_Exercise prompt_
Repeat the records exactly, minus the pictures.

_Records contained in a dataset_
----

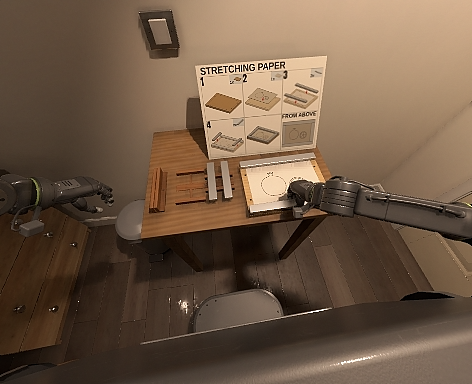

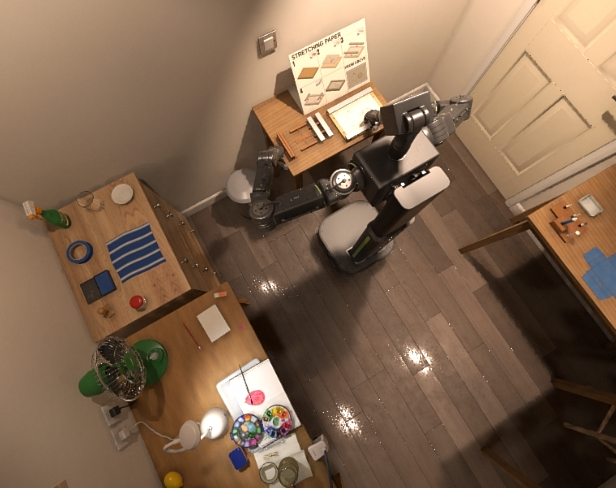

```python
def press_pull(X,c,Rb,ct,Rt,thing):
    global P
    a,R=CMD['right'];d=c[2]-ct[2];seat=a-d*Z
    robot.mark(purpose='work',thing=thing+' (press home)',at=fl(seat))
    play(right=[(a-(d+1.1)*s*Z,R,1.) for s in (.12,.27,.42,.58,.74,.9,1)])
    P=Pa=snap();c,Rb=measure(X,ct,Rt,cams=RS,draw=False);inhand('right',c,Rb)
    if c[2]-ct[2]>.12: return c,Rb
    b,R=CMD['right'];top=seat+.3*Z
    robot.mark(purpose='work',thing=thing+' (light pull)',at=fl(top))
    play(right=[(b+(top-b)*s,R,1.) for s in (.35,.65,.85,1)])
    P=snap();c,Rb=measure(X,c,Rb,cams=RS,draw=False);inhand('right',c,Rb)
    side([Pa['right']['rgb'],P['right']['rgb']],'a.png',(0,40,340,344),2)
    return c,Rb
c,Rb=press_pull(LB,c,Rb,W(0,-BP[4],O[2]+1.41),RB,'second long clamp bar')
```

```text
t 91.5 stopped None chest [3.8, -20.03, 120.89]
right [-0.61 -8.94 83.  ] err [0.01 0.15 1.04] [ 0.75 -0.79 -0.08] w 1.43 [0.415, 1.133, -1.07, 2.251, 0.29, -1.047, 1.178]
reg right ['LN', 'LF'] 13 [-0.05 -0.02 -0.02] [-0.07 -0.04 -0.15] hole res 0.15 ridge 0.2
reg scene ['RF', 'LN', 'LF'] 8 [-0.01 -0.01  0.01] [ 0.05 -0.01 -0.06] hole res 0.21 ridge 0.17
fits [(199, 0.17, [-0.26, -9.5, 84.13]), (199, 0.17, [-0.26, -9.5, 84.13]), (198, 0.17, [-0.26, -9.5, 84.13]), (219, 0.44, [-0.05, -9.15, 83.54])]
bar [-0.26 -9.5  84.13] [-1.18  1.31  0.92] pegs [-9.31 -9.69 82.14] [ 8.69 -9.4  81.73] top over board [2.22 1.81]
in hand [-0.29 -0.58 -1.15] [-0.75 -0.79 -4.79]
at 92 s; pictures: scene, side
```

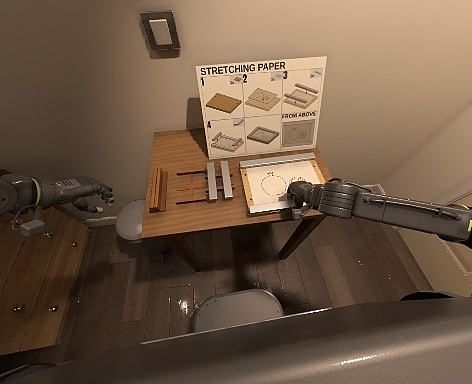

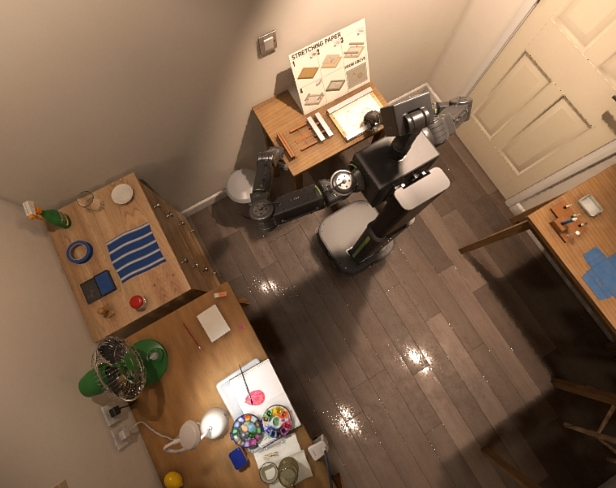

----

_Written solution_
```python
def press_pull(X,c,Rb,ct,Rt,thing):
    global P
    a,R=CMD['right'];d=c[2]-ct[2];seat=a-d*Z
    robot.mark(purpose='work',thing=thing+' (press home)',at=fl(seat))
    play(right=[(a-(d+1.1)*s*Z,R,1.) for s in (.12,.27,.42,.58,.74,.9,1)])
    P=Pa=snap();c,Rb=measure(X,ct,Rt,cams=RS,draw=False);inhand('right',c,Rb)
    if c[2]-ct[2]>.12: return c,Rb
    b,R=CMD['right'];top=seat+.3*Z
    robot.mark(purpose='work',thing=thing+' (light pull)',at=fl(top))
    play(right=[(b+(top-b)*s,R,1.) for s in (.35,.65,.85,1)])
    P=snap();c,Rb=measure(X,c,Rb,cams=RS,draw=False);inhand('right',c,Rb)
    side([Pa['right']['rgb'],P['right']['rgb']],'a.png',(0,40,340,344),2)
    return c,Rb
c,Rb=press_pull(LB,c,Rb,W(0,-BP[4],O[2]+1.41),RB,'second long clamp bar')
```

```text
t 91.5 stopped None chest [3.8, -20.03, 120.89]
right [-0.61 -8.94 83.  ] err [0.01 0.15 1.04] [ 0.75 -0.79 -0.08] w 1.43 [0.415, 1.133, -1.07, 2.251, 0.29, -1.047, 1.178]
reg right ['LN', 'LF'] 13 [-0.05 -0.02 -0.02] [-0.07 -0.04 -0.15] hole res 0.15 ridge 0.2
reg scene ['RF', 'LN', 'LF'] 8 [-0.01 -0.01  0.01] [ 0.05 -0.01 -0.06] hole res 0.21 ridge 0.17
fits [(199, 0.17, [-0.26, -9.5, 84.13]), (199, 0.17, [-0.26, -9.5, 84.13]), (198, 0.17, [-0.26, -9.5, 84.13]), (219, 0.44, [-0.05, -9.15, 83.54])]
bar [-0.26 -9.5  84.13] [-1.18  1.31  0.92] pegs [-9.31 -9.69 82.14] [ 8.69 -9.4  81.73] top over board [2.22 1.81]
in hand [-0.29 -0.58 -1.15] [-0.75 -0.79 -4.79]
at 92 s; pictures: scene, side
```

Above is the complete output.